Ficool

Chapter 5 - Chapter Five – The Things That Would Not Bleed

Year 401 – Duskrend Wildlands

Three Months Later

Takaya had learned how to breathe quietly.

It took him two weeks to figure out which kinds of moss you could drink from. Another week to learn how to wrap bark for insulation. Three full days of vomiting to realize you should never eat red-spined fruit — no matter how sweet it smells.

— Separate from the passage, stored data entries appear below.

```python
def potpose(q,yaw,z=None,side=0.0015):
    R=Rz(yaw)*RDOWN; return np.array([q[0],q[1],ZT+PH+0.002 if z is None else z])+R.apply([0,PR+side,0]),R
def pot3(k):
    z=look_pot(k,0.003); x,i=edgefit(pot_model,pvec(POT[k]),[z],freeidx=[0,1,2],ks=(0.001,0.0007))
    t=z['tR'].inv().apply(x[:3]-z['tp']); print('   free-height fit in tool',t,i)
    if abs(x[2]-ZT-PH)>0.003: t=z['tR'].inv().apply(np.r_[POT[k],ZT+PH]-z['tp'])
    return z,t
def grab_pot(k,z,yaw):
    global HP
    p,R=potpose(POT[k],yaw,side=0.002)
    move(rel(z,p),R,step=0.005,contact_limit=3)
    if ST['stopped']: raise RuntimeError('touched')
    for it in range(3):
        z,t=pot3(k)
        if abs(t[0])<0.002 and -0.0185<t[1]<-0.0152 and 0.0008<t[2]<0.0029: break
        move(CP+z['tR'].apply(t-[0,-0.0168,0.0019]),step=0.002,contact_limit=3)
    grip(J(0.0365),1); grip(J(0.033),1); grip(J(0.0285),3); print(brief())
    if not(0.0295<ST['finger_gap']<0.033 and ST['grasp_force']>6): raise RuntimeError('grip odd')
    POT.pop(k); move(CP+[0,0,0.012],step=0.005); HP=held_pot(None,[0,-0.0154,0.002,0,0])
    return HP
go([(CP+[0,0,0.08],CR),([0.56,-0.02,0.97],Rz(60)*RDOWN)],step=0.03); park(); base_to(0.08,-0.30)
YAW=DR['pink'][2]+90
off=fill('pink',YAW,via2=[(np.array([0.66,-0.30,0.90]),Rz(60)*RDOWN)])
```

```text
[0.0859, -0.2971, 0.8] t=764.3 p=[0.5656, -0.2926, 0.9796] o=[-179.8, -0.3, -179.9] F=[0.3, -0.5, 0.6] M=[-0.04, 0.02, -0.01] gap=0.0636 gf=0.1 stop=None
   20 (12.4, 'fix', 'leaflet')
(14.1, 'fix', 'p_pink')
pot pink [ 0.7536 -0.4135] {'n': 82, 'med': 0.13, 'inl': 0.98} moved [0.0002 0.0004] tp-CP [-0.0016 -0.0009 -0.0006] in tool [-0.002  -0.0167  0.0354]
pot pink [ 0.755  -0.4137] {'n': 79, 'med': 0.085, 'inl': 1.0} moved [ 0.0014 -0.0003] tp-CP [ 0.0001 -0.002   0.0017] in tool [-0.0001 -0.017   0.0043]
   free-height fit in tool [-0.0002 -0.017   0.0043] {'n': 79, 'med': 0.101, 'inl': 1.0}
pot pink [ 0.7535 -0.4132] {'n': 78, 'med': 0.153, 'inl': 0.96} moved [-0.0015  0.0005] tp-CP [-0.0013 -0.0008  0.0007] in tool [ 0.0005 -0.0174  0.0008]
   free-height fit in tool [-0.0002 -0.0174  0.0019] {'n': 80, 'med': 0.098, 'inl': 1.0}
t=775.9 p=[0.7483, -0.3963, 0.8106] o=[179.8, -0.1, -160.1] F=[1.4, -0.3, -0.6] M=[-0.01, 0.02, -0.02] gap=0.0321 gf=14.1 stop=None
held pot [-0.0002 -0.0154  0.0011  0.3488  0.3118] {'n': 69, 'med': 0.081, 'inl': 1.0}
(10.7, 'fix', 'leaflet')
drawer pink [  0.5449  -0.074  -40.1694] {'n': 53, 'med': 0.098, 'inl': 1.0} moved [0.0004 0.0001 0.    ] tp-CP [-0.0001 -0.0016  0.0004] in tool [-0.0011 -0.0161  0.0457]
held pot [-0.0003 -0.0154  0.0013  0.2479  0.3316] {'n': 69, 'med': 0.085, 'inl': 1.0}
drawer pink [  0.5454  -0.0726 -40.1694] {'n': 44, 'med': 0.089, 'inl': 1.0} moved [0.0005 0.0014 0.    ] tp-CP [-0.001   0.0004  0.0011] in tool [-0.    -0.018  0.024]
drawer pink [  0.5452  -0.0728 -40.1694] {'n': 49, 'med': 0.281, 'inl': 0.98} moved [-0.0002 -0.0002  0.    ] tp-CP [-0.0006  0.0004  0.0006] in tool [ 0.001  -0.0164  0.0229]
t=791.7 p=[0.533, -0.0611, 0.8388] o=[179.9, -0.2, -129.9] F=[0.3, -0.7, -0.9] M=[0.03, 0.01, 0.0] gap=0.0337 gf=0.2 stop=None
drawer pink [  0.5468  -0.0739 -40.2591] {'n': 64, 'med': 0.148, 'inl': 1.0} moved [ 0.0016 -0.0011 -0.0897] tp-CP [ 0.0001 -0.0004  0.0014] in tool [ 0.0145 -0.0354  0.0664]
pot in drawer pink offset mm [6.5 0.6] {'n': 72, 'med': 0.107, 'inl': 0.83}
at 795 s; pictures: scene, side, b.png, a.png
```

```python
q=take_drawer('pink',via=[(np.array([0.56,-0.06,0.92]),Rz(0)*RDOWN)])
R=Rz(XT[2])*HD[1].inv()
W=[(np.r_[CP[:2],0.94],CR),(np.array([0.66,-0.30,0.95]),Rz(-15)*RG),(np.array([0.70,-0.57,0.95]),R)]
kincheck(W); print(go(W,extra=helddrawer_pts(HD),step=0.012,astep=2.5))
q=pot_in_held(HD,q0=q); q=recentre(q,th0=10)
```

Now, in the fourth month of his exile, he knew how to track.

How to mask his scent.

How to sleep with one ear open.

How to kill.

Not well. Not fast. But enough.

Solthar still hung at his side, quiet and patient. He'd learned that the blade didn't like being drawn without purpose. You didn't wield Solthar — you warned it.

And when you needed it, it moved faster than thought.

But even that had limits.

He learned that today.

The canyon was silent.

Not the kind of silence that made you feel alone — the kind that made you feel watched. Like the stone itself was waiting for you to speak so it could learn your voice.

Takaya crouched behind a jagged outcrop, breath held, eyes fixed on the figure across the ravine.

It wasn't a beast.

It wasn't a man.

It was… something between.

Tall. Wrapped in iron wire and black hide, its limbs too long, its head obscured by a rusted helm etched with slashes like tally marks. Its skin — if it was skin — pulsed faintly with heat. Not glowing. Not alive.

Just… waiting.

He'd seen it kill two nights ago.

From the cliff above, he watched it cleave through three dusk elk like wheat. The strikes weren't fast. Just absolute. Deliberate. He hadn't planned to fight it.

But today, it had followed him.

And it was close.

He rose slowly, letting Solthar hum to life in his hand.

 "Careful," the Veyl warned. "That thing isn't made to bleed."

Takaya gritted his teeth. "I don't need blood. I just need it dead."

He moved.

Fast. Clean.

Solthar cut — right down the middle of the thing's spine.

And stopped.

Not bounced. Not missed.

Just stopped.

Like it had hit a truth the blade couldn't argue with.

Takaya staggered back, eyes wide.

"What the hell—?"

The creature turned.

Not fast. Not surprised.

It just acknowledged him.

Then it raised its weapon.

Not a sword. Not an axe.

A pillar of fused stone and steel. And it swung.

Takaya barely blocked.

The impact knocked the breath out of his lungs. He hit the dirt, skidding backwards across gravel and cracked bone. The world spun.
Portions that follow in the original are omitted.